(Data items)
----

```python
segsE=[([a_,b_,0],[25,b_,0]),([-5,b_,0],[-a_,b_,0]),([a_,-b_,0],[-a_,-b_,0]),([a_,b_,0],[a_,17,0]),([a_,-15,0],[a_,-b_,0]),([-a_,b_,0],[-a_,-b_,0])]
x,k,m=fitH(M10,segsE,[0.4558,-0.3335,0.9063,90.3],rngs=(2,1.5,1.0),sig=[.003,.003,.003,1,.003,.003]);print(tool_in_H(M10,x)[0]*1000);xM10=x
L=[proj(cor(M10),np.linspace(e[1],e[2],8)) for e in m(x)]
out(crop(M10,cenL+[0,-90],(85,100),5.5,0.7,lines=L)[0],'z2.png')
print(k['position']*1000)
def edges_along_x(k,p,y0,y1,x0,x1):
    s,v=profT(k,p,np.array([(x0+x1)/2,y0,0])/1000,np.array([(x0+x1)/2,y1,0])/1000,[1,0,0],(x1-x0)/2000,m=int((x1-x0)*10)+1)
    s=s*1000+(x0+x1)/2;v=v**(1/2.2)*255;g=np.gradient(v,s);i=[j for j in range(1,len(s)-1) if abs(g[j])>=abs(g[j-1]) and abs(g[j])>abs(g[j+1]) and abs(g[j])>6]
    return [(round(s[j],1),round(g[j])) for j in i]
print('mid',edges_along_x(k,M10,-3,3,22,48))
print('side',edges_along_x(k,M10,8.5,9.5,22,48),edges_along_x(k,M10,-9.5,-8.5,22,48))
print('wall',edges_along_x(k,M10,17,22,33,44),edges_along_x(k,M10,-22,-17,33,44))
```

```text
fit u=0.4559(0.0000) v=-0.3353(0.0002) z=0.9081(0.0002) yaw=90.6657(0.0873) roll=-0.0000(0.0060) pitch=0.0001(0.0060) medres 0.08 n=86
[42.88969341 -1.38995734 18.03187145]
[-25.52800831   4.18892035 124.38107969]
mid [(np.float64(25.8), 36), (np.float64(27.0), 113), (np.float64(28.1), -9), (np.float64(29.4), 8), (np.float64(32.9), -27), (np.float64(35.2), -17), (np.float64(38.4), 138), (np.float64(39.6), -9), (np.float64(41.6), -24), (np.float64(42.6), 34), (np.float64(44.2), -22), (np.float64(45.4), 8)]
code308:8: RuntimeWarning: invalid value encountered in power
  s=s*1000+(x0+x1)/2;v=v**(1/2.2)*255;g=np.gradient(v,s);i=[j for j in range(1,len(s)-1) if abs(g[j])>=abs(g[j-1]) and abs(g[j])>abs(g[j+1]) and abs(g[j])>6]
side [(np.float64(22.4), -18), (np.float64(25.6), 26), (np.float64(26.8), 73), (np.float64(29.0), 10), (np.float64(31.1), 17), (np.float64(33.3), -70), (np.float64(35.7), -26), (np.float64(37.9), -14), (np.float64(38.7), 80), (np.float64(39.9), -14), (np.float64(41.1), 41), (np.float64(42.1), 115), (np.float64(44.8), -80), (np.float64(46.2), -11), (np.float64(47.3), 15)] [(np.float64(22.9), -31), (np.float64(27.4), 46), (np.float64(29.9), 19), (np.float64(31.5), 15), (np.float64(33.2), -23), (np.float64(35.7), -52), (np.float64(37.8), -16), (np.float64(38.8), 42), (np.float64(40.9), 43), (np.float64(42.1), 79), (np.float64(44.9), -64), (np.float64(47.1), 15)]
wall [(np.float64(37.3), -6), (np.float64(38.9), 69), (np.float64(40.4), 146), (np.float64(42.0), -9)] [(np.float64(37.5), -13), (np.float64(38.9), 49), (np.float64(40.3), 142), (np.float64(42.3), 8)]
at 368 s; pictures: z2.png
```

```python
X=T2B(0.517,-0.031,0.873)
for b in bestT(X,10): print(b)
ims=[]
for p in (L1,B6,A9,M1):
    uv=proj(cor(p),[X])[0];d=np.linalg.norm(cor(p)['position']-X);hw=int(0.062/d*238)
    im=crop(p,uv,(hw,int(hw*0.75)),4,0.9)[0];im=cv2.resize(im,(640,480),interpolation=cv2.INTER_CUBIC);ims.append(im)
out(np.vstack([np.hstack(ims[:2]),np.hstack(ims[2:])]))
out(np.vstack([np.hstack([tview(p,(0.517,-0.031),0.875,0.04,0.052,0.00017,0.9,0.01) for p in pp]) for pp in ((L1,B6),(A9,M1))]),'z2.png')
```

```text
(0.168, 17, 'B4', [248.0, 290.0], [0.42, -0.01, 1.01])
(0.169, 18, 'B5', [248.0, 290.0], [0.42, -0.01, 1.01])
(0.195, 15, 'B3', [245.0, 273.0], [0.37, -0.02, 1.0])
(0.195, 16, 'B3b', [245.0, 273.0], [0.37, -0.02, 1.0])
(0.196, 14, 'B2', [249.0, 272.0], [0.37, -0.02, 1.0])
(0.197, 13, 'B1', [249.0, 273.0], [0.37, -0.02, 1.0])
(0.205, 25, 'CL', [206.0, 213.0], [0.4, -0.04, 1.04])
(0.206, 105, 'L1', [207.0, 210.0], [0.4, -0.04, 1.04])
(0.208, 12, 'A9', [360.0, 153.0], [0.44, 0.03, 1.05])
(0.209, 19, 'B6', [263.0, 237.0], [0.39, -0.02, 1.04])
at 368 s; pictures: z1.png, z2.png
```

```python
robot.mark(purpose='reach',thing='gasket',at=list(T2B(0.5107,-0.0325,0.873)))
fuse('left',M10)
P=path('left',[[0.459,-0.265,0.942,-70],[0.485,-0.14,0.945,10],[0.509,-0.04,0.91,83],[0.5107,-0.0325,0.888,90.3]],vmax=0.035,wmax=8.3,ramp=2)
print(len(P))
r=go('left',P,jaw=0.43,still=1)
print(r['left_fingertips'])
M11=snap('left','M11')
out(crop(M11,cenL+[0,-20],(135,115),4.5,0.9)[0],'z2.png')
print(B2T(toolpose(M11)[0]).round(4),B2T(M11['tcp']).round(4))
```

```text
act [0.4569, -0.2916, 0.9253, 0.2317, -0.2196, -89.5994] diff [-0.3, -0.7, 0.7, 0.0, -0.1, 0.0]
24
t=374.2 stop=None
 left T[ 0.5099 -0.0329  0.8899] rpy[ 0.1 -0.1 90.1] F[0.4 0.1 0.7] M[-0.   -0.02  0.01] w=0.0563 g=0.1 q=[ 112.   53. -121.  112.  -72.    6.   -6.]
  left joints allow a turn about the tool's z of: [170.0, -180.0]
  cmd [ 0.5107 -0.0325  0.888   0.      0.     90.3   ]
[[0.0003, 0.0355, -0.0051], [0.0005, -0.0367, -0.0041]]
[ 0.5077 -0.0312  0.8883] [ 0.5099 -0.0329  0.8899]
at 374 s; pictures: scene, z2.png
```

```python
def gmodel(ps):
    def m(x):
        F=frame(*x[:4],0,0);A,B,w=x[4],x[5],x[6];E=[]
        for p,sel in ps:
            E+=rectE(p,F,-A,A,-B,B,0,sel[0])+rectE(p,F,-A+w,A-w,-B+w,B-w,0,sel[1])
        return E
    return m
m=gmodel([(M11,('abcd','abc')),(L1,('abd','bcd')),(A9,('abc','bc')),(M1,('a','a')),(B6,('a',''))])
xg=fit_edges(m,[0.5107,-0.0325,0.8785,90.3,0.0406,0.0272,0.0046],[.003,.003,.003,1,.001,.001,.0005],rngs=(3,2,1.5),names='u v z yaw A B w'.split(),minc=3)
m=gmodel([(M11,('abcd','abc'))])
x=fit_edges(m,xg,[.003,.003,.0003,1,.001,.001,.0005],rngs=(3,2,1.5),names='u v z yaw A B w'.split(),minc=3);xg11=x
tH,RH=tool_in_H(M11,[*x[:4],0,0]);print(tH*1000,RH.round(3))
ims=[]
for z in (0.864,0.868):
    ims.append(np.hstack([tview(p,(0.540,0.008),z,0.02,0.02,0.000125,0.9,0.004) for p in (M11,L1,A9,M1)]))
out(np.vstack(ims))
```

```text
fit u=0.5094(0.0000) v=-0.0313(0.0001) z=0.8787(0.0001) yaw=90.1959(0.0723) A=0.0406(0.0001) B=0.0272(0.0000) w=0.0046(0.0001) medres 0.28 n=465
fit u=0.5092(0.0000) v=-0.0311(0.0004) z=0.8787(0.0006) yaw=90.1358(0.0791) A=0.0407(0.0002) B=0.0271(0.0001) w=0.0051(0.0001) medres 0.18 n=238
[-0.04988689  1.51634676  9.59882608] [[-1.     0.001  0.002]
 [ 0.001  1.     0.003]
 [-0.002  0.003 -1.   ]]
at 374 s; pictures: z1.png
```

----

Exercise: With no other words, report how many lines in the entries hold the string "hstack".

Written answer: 3